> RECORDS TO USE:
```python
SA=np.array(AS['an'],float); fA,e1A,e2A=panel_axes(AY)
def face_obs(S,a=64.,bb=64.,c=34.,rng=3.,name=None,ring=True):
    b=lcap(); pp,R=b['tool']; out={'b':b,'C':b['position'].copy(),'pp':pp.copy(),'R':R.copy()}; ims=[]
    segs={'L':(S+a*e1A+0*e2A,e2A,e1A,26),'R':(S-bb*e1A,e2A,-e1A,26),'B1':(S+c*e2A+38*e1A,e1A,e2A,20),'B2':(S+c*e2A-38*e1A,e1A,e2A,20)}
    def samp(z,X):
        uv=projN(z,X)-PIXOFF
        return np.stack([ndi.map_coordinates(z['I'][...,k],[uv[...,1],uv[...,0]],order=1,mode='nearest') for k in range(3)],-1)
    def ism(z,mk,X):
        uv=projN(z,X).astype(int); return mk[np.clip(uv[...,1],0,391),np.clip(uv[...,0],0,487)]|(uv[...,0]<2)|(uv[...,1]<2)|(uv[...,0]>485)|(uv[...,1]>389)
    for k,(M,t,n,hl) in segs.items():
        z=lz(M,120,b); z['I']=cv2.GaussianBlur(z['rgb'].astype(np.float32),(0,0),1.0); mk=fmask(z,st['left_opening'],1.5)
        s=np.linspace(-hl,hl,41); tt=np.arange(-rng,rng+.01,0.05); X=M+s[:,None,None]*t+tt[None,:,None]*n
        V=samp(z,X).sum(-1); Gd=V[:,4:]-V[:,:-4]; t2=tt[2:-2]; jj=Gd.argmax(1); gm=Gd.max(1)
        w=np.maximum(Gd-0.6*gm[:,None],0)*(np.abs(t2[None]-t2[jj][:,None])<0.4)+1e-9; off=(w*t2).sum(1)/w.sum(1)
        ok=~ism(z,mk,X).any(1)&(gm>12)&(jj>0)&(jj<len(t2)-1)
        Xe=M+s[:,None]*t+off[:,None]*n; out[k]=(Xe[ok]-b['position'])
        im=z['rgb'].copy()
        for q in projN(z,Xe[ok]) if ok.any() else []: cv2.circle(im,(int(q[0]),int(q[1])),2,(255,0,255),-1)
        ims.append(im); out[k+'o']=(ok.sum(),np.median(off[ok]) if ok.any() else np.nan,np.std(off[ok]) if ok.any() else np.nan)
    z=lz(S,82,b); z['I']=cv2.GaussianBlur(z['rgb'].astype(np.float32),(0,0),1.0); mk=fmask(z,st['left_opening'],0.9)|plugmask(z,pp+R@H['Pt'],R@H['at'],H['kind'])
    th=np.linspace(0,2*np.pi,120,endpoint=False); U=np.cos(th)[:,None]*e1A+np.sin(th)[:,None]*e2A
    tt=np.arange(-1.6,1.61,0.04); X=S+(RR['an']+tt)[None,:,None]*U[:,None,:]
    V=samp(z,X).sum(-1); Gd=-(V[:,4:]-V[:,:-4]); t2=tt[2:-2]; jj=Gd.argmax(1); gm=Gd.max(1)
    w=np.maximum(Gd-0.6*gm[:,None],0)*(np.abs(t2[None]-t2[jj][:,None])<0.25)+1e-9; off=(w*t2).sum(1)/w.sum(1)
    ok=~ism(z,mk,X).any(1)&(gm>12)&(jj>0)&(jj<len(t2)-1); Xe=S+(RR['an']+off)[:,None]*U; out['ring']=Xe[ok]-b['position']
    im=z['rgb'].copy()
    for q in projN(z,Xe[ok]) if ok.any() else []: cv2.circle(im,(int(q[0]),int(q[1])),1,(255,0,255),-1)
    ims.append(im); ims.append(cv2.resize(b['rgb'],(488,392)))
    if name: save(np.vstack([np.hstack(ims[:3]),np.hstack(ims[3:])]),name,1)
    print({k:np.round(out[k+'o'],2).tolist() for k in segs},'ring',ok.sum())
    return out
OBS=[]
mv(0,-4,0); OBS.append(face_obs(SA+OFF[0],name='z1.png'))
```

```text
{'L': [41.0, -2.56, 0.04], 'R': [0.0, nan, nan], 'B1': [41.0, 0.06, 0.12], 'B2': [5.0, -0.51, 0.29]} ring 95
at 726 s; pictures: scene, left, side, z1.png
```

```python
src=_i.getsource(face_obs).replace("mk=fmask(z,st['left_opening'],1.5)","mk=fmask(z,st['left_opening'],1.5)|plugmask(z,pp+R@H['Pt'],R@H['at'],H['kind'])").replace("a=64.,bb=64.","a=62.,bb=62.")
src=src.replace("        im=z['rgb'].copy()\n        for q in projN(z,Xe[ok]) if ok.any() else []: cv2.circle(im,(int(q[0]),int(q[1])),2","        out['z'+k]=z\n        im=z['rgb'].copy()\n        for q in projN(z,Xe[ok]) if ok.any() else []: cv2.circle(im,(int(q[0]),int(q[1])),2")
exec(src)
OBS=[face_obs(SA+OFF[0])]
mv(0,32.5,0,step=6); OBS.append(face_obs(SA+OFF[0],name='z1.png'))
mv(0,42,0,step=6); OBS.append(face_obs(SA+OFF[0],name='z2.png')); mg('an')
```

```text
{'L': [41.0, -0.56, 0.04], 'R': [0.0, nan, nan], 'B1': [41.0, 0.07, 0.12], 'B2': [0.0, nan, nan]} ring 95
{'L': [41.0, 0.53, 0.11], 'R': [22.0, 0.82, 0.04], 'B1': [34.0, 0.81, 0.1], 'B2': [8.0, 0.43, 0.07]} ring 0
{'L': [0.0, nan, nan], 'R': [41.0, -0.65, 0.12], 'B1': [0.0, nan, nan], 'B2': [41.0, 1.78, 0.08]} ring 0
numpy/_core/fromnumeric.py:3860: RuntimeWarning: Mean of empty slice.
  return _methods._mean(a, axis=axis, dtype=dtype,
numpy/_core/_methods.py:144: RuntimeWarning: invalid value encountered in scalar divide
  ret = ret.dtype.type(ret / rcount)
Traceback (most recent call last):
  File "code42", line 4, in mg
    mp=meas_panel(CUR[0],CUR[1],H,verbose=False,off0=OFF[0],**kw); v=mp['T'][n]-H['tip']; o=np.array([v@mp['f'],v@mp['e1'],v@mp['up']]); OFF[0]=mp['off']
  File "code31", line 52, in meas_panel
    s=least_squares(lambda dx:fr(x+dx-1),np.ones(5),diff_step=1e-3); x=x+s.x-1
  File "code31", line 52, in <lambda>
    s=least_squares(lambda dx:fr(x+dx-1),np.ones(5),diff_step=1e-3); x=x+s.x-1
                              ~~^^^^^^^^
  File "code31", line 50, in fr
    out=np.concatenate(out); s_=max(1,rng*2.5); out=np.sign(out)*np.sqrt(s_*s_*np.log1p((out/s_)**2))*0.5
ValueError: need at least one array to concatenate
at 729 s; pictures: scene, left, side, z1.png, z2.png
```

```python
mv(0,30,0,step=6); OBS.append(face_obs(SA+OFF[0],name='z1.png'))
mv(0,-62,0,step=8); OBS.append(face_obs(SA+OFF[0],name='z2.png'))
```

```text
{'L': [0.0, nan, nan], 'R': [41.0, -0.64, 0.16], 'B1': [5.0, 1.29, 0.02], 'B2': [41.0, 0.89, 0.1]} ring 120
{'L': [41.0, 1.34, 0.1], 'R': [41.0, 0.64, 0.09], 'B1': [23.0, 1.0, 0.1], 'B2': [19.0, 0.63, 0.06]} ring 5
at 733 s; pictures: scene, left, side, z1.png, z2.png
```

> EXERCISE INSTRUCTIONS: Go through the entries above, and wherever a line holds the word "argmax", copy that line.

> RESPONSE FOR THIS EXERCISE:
        V=samp(z,X).sum(-1); Gd=V[:,4:]-V[:,:-4]; t2=tt[2:-2]; jj=Gd.argmax(1); gm=Gd.max(1)
    V=samp(z,X).sum(-1); Gd=-(V[:,4:]-V[:,:-4]); t2=tt[2:-2]; jj=Gd.argmax(1); gm=Gd.max(1)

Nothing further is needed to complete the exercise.